心の中で岩泉と叫んだら、本当に岩泉が来てくれたみたいだ。涙目になりながら、岩泉のほうに手を伸ばすと、岩泉は走ってここまで来てくれて、何してんだ!って相手の男に向かって叫んだ。男は怯んでそのまま走って逃げて行ったけど、助かったとばかりにあたしは腰が抜けてへたりこもうとしたところを岩泉が支えてくれた。

「おい、大丈夫か?」
「…大丈夫じゃない」

きゅ、と岩泉の袖を引っ張って、そのまま頭を岩泉の胸に預けた。まじで怖かった、コンビニでもこういうことする人いるんだって分かったから暫くコンビニには行けないかも。まだ心臓がバクバク言ってて、本当に岩泉がいてくれてよかった。

「よしよし、怖かったな」
「うん」

頭をよしよしと撫でられて、何だか涙が出そうになった。よかった、岩泉が来てくれて、本当に。今にも抱きしめたい気持ちで袖を離したら、

「あー!何そこでイチャついてるんですかー!」

及川君の声がした。

「えっ、今さっきの親切な方…!」
「飛雄、見ちゃ駄目だお前は。目に毒だ」
「うるせえ及川」

慌てて離れると今さっきお菓子を譲った子がそこにいた。どうやら知り合いみたいだ。ていうか、今さっきあたしがトイレに連れこまれようとしてたとき目あったのに助けなかったな。

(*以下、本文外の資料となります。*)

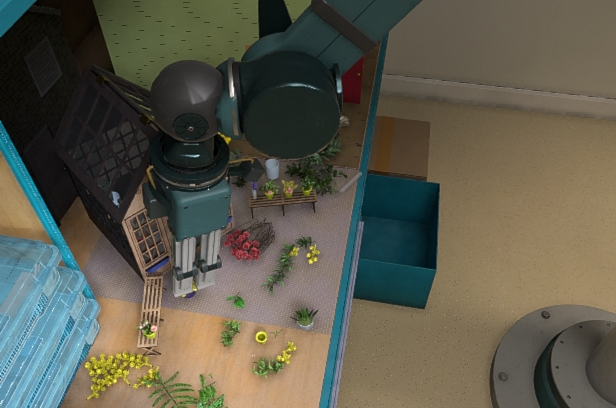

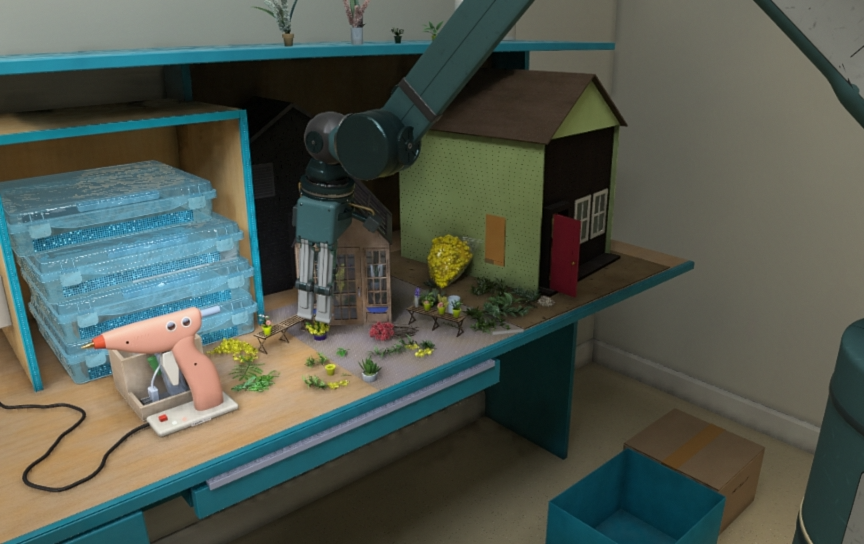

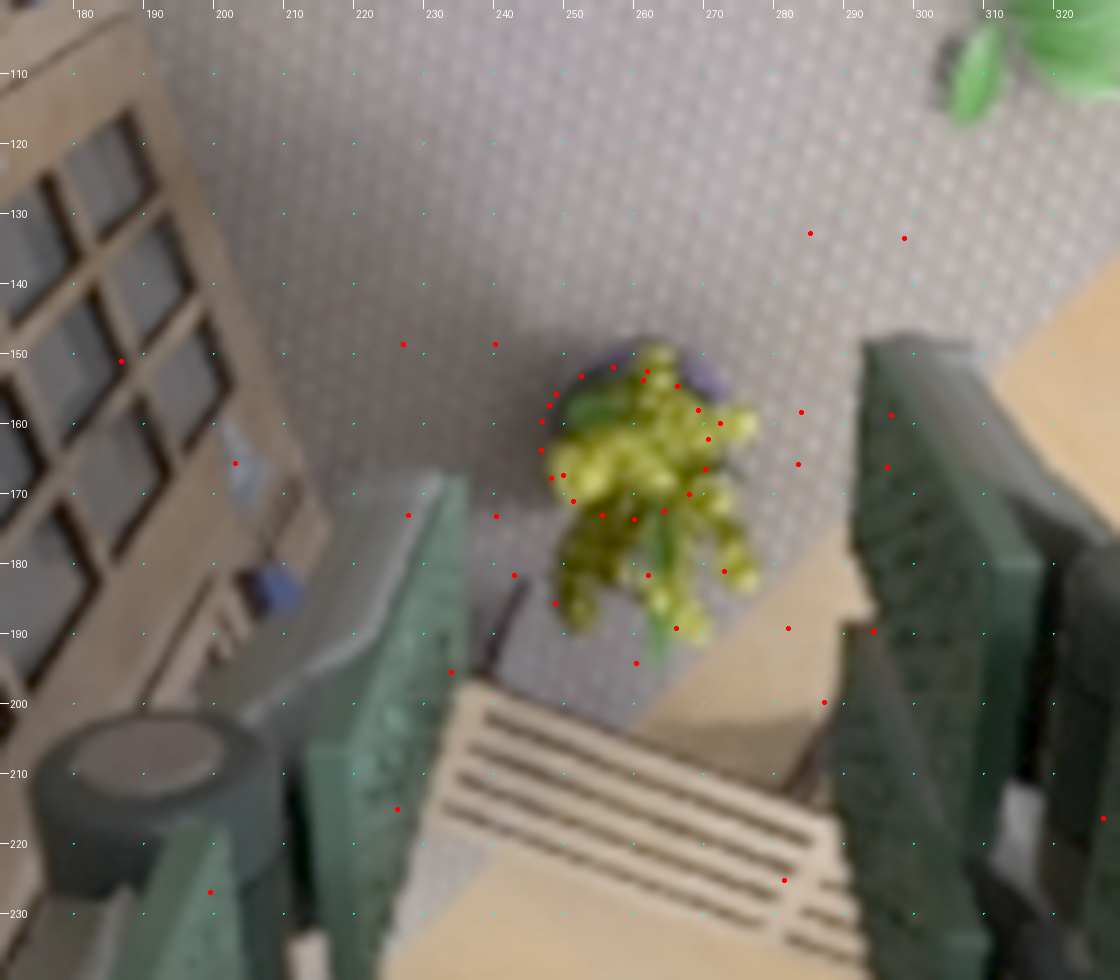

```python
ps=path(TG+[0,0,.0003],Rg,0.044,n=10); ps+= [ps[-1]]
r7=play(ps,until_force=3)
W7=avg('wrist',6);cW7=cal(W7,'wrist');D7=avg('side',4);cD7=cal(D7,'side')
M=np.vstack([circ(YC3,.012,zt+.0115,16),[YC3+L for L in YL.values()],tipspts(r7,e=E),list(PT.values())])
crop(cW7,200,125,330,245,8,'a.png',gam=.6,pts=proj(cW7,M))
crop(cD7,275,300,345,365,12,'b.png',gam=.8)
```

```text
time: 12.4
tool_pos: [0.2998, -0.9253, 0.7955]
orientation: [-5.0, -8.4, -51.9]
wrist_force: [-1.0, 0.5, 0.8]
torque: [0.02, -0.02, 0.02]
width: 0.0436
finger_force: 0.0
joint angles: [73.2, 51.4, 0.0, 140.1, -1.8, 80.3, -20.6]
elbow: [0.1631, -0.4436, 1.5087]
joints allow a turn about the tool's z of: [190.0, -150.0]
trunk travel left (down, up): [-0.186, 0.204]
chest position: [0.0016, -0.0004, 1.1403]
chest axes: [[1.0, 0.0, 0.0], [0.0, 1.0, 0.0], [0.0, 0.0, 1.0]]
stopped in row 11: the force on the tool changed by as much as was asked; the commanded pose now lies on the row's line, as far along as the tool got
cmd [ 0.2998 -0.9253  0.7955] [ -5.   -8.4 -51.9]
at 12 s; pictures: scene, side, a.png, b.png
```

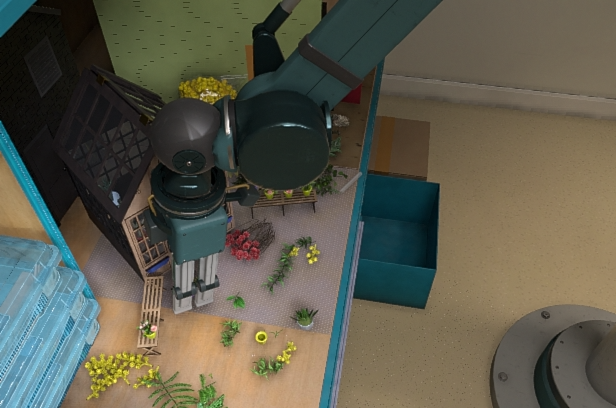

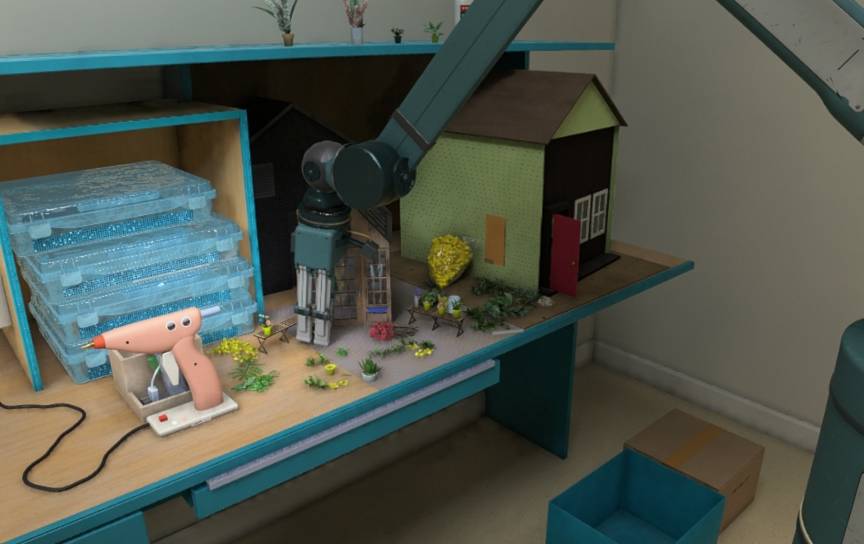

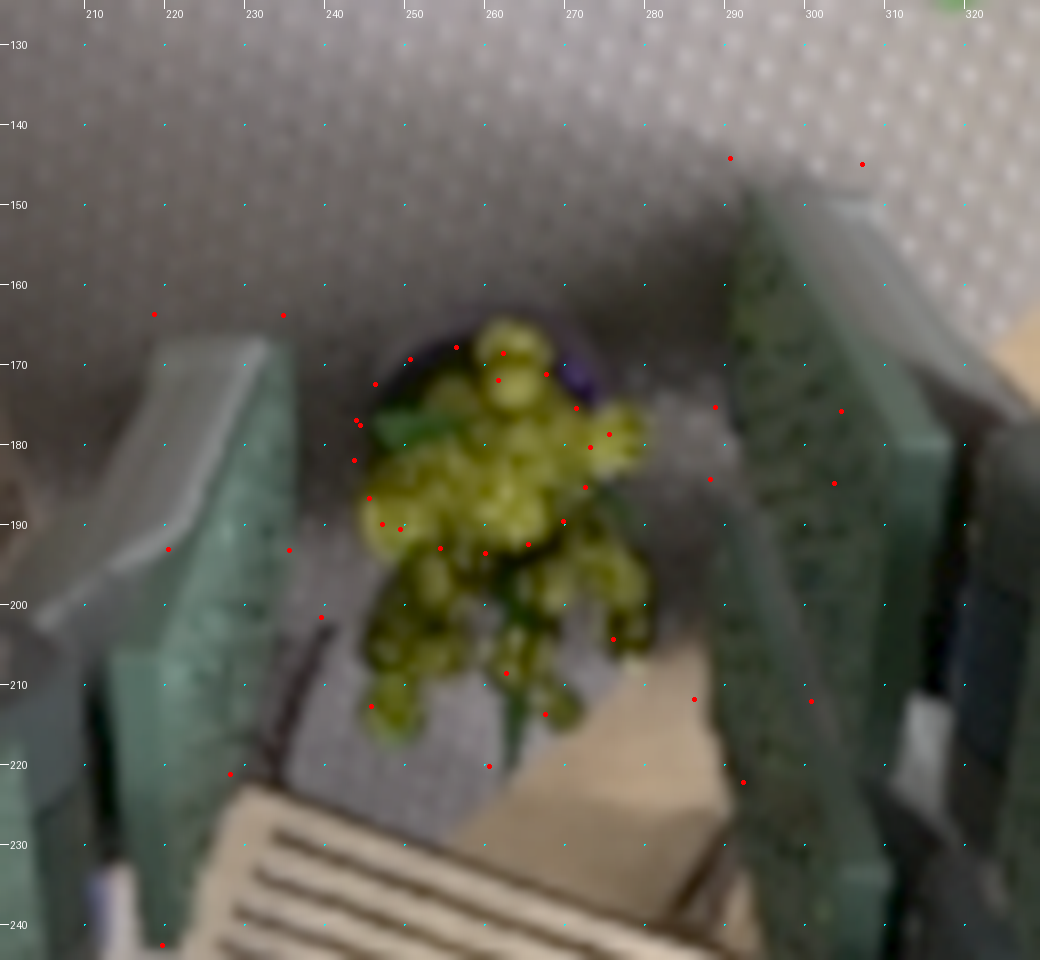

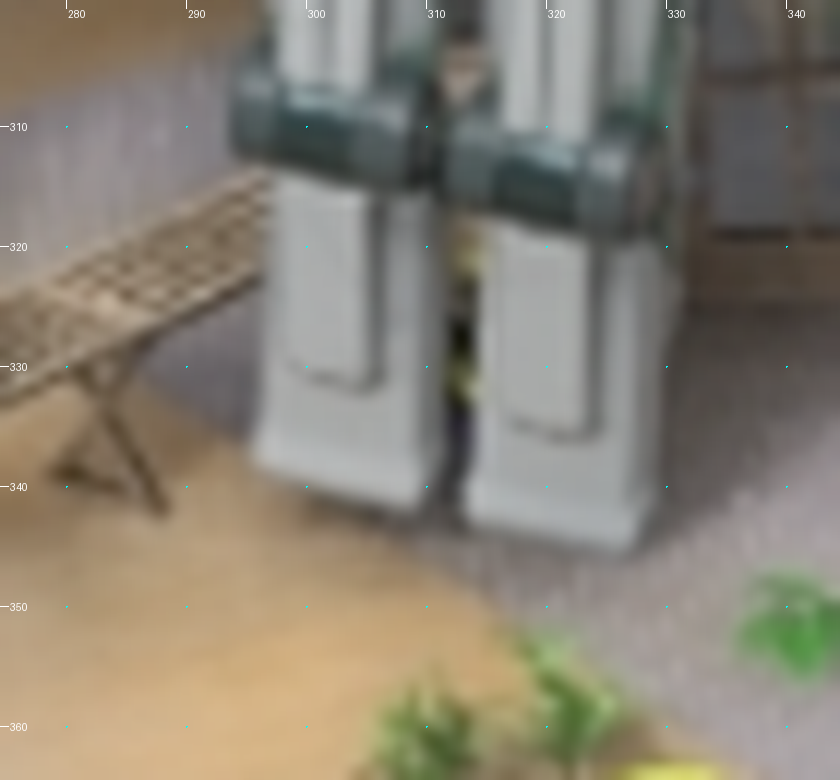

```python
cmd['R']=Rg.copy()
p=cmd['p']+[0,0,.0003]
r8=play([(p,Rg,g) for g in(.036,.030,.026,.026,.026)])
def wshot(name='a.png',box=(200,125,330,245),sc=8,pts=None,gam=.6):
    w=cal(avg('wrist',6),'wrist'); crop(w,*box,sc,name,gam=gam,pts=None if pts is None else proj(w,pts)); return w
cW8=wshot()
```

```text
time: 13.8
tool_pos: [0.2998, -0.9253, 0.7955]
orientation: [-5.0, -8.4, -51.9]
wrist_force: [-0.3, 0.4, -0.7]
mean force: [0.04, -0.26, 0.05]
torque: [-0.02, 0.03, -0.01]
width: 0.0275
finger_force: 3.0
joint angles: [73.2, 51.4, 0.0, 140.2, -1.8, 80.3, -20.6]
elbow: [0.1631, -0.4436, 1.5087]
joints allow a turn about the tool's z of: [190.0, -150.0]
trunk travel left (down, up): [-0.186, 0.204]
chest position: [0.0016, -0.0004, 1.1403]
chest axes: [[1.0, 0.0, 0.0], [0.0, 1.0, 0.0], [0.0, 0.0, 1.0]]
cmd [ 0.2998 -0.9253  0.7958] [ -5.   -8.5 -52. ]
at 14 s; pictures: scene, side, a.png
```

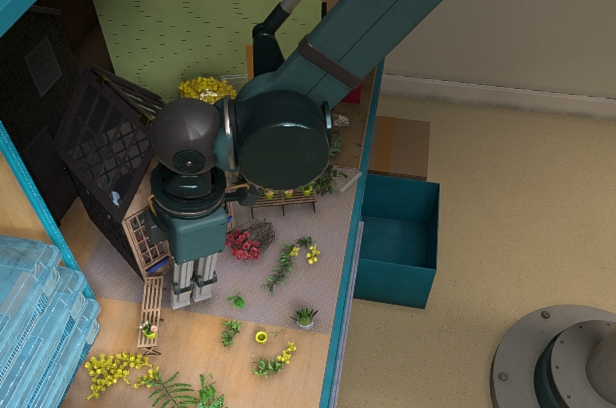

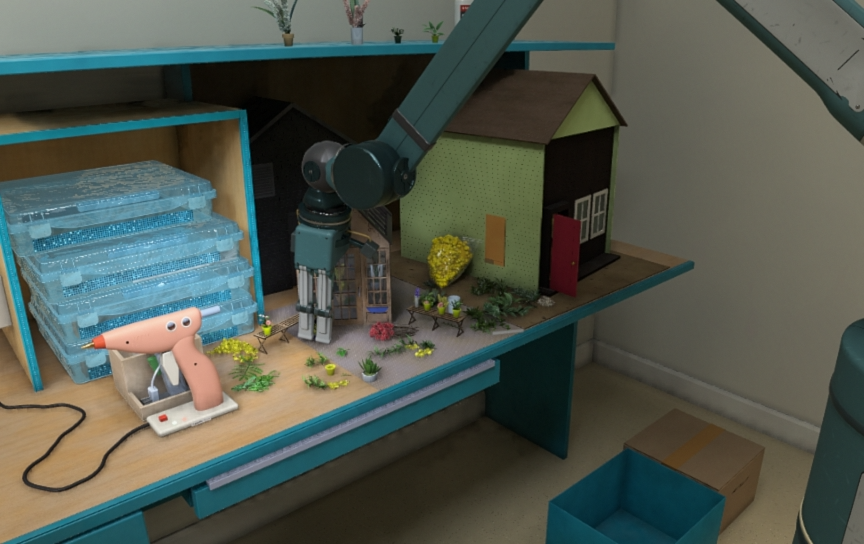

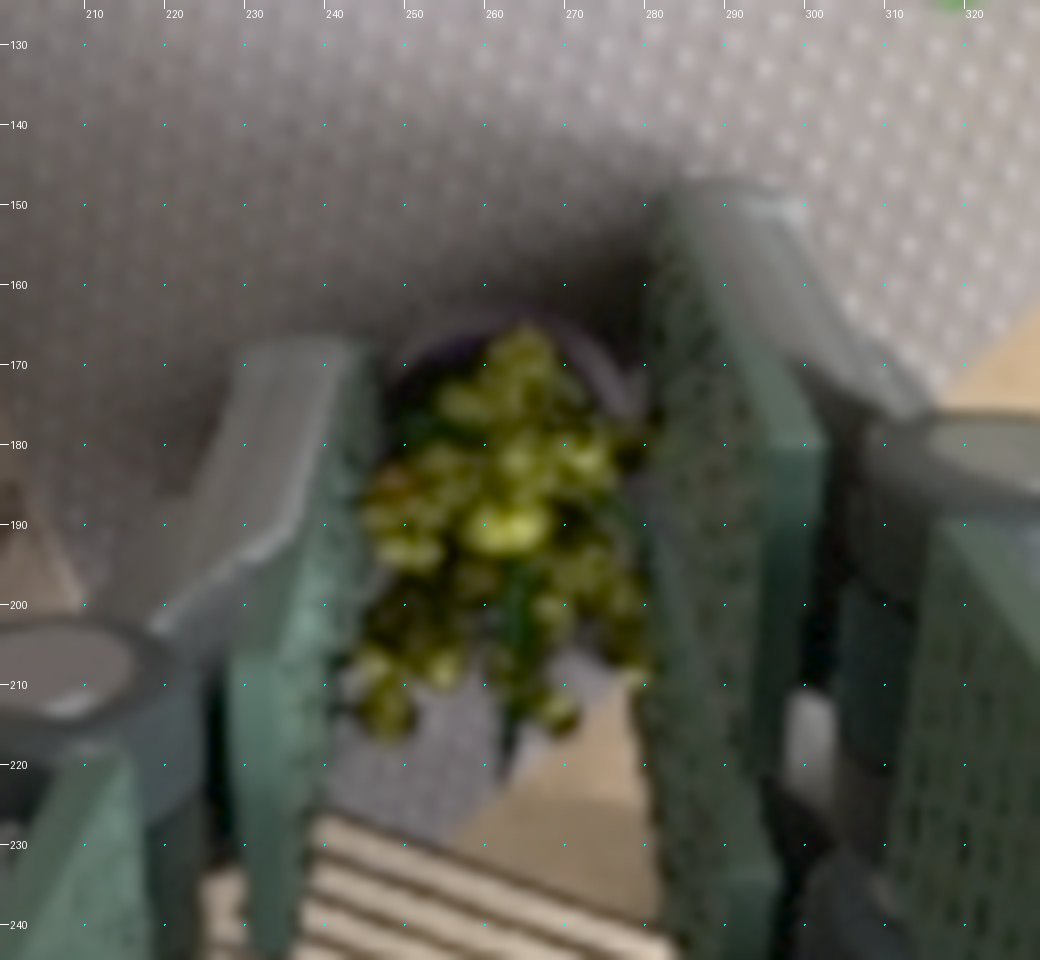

「たった今怖い体験をしてきたところ。及川君もう帰ったら?」
「名前ちゃんってすぐ帰ったらって言うよね!」
「あの、さっきはお菓子ありがとうございました!」
「あ、はい、いいえ…」

頭をぽりぽりと掻きながら、岩泉の手を無意識に握っていたことに気づく。慌てて離そうとしたけど、岩泉が握り締めてて離せなかった。

「お前コンビにで何か買うもんあんのか?」
「もういいや」
「じゃあ帰るぞ、送る」
「ええ、俺は?」
「影山と帰ればいいだろ」
「ええ!」

いーわーちゃーん!と駄々をこねる及川君に岩泉は鉄拳を炸裂した。岩泉、かっこいい!とりあえず、お菓子は簡単には譲ってはいけないということが分かった。ああいう特殊な人がいるから。

20151101

ひみか様、この度は10,000hit企画に参加してくださり、本当にありがとうございました!
その女〜の番外編リク、とても書くのが楽しかったです!なぜか影山まで登場させてしまいました(笑)ハイキューキャラで絡まれたのを助ける予定だったのですが、緊迫感ないな…と思ってモブに(笑)
お気に召されたのなら幸いです。
それでは、これからもANKをよろしくおねがいします!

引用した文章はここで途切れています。